Они принялись рассматривать журналы.

– Я же говорил! «Наука и техника»! Годовая подписка…

– «Крестьянка», «Работница»… Я тоже говорила… Вот смотрите, тут статья про мужчин. Автор их делит на психотипы, выделяя бабника, лгуна и прочих. Обязательно себе возьму и прочитаю. А то я совершенно в мужчинах не ориентируюсь… Ой, здесь еще какие-то письма! Куда мы их денем? – растерялась Оля. – Читать чужие письма нехорошо.

Она взяла в руки стопку конвертов, перевязанных синей ленточкой, и внимательно посмотрела на Игоря.

– Судя по маркам, – он взял у нее стопку и рассмотрел, – конец шестидесятых, начало подъема так называемой целины. Обратный адрес – войсковая часть. Получатель – некая Мария Владимировна, адрес наш.

– Все равно лучше чужие письма не читать, – забрала у Игоря пачку Оля.

– Это не чужие письма, а наши, – возразил тот и вернул себе спорную корреспонденцию. – Раз дом наш, то все, что в нем находится, тоже наше.

– А если в них содержится чья-то чужая тайна?!

– Возможно, этих людей уже нет в живых! Впрочем, нет, ошибаюсь…

Игорь развязал ленту и прочитал фамилию адресата. Она совпадала с фамилией отправителя. И ни о чем не говорила ему. А вот имя…

– Имя Федор, – прищурился Игорь. – Так зовут деда Влада. И он здесь жил.

– Тогда письма нужно отправить Владу!

– Сначала нужно выяснить, что в них. Дом часто пустовал. На мансарду давно никто не заглядывал и точно уж не разбирался в старье. У нормальных людей не было на это времени!

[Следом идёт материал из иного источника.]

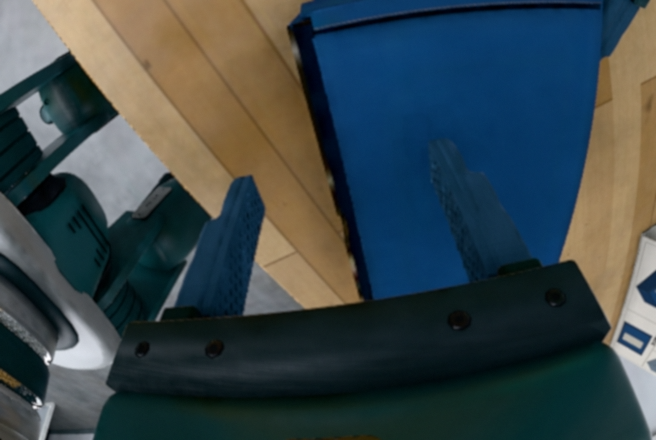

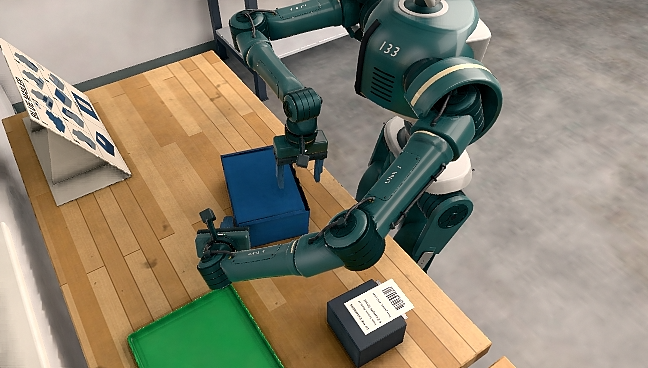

– Что за намеки на мою ненормальность?!

– Прекрати привередничать, Ольга! Все равно сегодня больше нечем заняться, как сидеть здесь и читать чужие письма. Х-м, наши письма! Доставшиеся нам по дарственной. Мыши же наши? Наши! Они тоже достались нам вместе с домом. Железная логика, потому что мужская. К тому же Влад мне говорил, что все нужное они из этого дома забрали.

– Все равно нехорошо чужую переписку читать, – продолжала гнуть свою линию Оля. – Это словно в чужой жизни копаться любопытным носом. Если вам сегодня вечером делать нечего, то я могу статью прочитать. Слушайте! А ведь интересно пишут!

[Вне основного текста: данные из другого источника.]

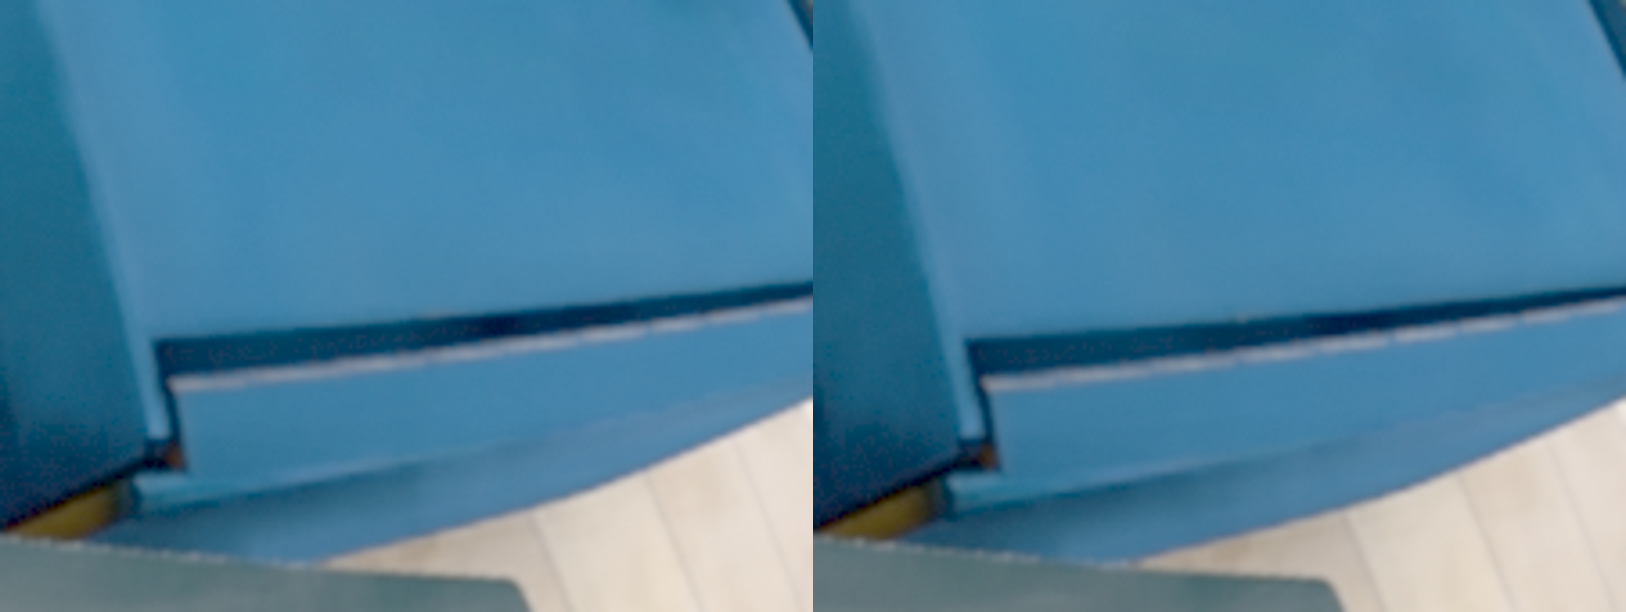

И Оля принялась читать статью о каком-то старом доме в отдаленной деревне, где жили странные люди, перекопавшие в своей деревне все, что только смогли! Журналист искренне удивлялся такому порыву и искал корни землекопательной болезни сельчан. И нашел.

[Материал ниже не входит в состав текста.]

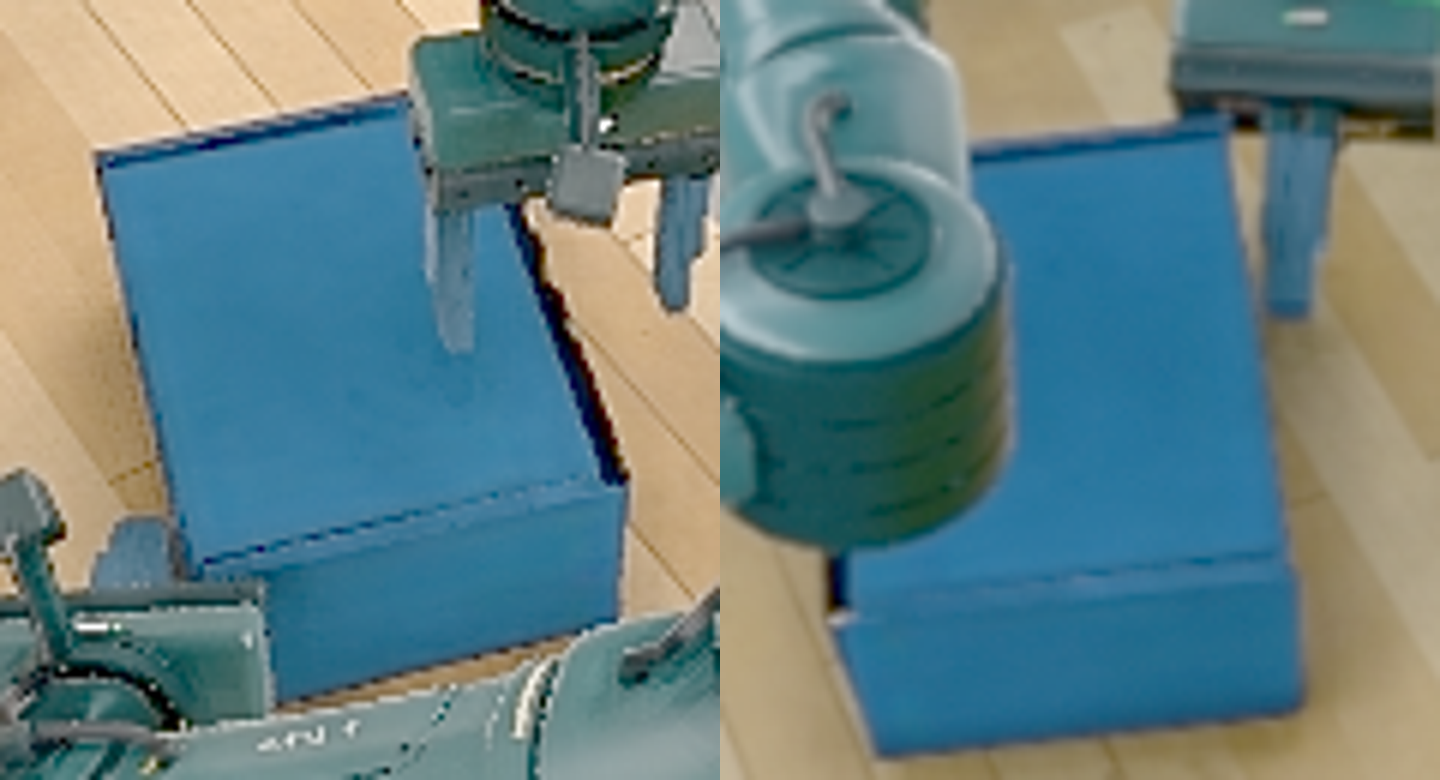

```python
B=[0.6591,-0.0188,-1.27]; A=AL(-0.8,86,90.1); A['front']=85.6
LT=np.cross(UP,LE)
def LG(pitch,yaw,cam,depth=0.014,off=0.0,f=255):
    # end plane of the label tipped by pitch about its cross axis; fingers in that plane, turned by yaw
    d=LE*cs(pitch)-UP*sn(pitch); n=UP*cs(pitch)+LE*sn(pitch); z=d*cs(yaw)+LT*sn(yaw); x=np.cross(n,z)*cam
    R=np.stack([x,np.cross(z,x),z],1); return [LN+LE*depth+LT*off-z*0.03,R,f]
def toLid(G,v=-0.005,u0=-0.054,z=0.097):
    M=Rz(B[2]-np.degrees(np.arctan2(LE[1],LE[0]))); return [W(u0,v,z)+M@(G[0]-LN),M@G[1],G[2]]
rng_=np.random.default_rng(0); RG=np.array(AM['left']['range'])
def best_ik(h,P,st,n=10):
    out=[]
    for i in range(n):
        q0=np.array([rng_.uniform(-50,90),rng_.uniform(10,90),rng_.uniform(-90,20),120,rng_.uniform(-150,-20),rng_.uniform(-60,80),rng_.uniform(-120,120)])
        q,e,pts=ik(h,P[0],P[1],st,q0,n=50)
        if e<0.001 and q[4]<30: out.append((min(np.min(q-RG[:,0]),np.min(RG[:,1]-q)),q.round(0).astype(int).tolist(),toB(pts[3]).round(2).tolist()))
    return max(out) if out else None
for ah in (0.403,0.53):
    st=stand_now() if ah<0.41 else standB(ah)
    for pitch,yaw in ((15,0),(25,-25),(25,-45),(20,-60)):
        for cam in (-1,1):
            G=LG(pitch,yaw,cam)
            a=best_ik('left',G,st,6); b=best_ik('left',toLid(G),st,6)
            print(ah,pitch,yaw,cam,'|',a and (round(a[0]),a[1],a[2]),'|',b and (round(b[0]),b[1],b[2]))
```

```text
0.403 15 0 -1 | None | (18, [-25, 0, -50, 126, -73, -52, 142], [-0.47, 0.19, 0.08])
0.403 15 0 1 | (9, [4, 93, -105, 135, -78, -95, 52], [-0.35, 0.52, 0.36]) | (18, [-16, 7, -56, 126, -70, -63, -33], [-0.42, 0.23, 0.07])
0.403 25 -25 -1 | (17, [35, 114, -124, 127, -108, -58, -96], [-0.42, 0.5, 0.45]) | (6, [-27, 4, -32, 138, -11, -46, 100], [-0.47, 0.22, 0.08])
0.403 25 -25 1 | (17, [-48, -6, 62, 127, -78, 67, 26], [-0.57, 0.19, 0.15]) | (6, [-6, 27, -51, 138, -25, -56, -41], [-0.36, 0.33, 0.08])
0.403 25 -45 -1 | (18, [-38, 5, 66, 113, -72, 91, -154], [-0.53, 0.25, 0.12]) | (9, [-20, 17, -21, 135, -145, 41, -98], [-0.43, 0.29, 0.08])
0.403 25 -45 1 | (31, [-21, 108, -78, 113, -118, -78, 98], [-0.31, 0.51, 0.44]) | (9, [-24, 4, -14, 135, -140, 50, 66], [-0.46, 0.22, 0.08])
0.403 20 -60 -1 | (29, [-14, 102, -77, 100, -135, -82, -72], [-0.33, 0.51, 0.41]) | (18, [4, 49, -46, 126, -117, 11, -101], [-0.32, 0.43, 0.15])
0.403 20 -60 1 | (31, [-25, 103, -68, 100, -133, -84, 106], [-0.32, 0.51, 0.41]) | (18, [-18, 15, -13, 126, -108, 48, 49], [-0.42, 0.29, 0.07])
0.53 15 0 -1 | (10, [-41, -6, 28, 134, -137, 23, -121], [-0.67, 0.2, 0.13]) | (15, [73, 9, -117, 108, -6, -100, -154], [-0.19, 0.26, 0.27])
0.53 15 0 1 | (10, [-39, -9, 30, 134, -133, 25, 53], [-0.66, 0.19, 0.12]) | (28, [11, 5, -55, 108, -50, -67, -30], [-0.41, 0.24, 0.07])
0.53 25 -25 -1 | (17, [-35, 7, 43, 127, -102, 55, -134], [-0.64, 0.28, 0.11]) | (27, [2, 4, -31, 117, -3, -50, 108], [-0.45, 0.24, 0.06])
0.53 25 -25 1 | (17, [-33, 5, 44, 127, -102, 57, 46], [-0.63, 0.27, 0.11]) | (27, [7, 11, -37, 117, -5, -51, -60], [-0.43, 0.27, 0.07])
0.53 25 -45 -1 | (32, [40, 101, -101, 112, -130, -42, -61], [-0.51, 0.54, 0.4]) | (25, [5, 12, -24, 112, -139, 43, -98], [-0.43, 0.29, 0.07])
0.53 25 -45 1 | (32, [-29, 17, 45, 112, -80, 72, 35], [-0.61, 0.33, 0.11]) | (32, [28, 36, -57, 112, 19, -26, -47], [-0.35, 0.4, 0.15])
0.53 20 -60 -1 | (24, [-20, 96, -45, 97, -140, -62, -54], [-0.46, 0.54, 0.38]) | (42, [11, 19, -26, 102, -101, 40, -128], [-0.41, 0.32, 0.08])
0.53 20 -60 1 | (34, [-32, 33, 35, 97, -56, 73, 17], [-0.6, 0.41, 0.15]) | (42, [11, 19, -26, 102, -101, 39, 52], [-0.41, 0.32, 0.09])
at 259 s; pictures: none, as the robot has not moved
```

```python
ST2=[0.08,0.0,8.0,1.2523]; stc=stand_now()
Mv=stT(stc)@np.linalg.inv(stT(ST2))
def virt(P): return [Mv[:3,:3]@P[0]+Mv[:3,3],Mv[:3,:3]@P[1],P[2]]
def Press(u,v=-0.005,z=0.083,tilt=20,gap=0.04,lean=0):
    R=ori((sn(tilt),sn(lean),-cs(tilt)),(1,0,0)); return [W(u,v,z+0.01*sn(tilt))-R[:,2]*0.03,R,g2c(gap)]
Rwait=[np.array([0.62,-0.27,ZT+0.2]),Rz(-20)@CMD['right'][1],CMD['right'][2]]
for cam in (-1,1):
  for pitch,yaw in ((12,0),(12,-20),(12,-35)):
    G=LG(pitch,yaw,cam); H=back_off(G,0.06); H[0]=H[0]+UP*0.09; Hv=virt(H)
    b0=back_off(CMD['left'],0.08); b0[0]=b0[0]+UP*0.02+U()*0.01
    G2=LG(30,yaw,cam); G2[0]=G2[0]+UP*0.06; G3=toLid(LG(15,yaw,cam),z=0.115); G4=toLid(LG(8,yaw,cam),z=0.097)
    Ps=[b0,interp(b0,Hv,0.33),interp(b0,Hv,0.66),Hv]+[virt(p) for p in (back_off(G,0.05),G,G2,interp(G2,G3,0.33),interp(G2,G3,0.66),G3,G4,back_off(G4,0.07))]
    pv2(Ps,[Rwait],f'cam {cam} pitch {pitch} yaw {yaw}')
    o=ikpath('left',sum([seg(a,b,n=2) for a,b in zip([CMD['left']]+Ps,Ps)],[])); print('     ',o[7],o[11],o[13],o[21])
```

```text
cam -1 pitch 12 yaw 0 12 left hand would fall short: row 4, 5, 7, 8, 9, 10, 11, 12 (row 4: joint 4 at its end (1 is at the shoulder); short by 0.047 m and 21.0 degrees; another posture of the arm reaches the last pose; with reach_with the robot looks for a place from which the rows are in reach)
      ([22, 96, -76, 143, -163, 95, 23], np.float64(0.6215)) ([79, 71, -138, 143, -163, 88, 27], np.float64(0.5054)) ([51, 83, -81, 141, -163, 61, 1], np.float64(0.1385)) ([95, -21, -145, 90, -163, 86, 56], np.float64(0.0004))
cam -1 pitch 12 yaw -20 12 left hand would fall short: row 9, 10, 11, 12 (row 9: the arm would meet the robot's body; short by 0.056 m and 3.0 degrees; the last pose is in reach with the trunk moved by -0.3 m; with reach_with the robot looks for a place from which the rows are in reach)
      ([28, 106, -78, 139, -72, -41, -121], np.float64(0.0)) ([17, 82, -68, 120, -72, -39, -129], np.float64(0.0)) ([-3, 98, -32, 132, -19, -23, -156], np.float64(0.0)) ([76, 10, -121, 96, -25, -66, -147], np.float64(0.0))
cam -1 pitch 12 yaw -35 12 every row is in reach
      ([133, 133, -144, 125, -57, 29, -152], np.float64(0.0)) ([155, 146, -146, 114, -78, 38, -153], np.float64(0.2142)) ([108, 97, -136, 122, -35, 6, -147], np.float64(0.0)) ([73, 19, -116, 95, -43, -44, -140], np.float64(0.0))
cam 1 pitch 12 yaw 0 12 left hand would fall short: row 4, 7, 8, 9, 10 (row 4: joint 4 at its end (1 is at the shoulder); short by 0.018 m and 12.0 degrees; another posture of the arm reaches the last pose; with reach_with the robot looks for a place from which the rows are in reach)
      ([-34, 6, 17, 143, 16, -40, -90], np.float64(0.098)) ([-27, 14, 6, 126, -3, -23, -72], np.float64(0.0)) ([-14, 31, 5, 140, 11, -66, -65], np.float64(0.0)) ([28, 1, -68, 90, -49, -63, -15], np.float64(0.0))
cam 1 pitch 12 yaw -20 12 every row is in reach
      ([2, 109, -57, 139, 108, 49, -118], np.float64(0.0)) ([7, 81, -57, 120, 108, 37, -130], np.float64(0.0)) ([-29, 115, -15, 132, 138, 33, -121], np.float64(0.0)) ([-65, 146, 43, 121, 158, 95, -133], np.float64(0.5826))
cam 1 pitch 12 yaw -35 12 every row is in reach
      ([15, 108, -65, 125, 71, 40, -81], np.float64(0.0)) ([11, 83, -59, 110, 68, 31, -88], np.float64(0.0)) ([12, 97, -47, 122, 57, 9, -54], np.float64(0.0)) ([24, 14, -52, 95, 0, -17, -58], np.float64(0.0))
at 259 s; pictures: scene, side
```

Жил в том доме состоятельный старик. То ли пенсия у него была хорошая, то ли вправду люди шептались о том, что работал он в райпо главным бухгалтером и его чуть не посадили за расхищение государственного имущества. Жил не бедно, но и не излишествовал. По всему было видно, что деньги у него водились. Многие просили у него в долг. Он никому не давал, ну, понятно, как у нас долги отдают… Просили и близкие деда поделиться нажитым. И сказал тогда старик своим жадным родственникам, что спрятал клад и скажет им где только перед смертью. Те ходили, выспрашивали каждый день, но он упорно не говорил. Ждите, говорил, моей естественной смерти, тогда и скажу. Если убьете или отравите – ничего не получите. Те смирились и стали ждать. Время шло, старик ободрял своих родных: вот-вот, мол, уже скоро. Как только, так сразу все скажу. И вдруг старика внезапно хватил удар, и у него отказали органы: язык, руки, ноги. Лежал как овощ! И ничего он им сказать так и не смог! Отчего-то сильно Бог на них всех обиделся и вот так наказал. После смерти старика родственники весь участок перекопали! Дом от фундамента до крыши проверили – ничего не нашли. Даже колодец осушали и каждое кольцо простукивали – нет ли лишних вложений. Ничего не нашли. Так и остался тот клад нетронутым. Кто его найдет – кто ж знает?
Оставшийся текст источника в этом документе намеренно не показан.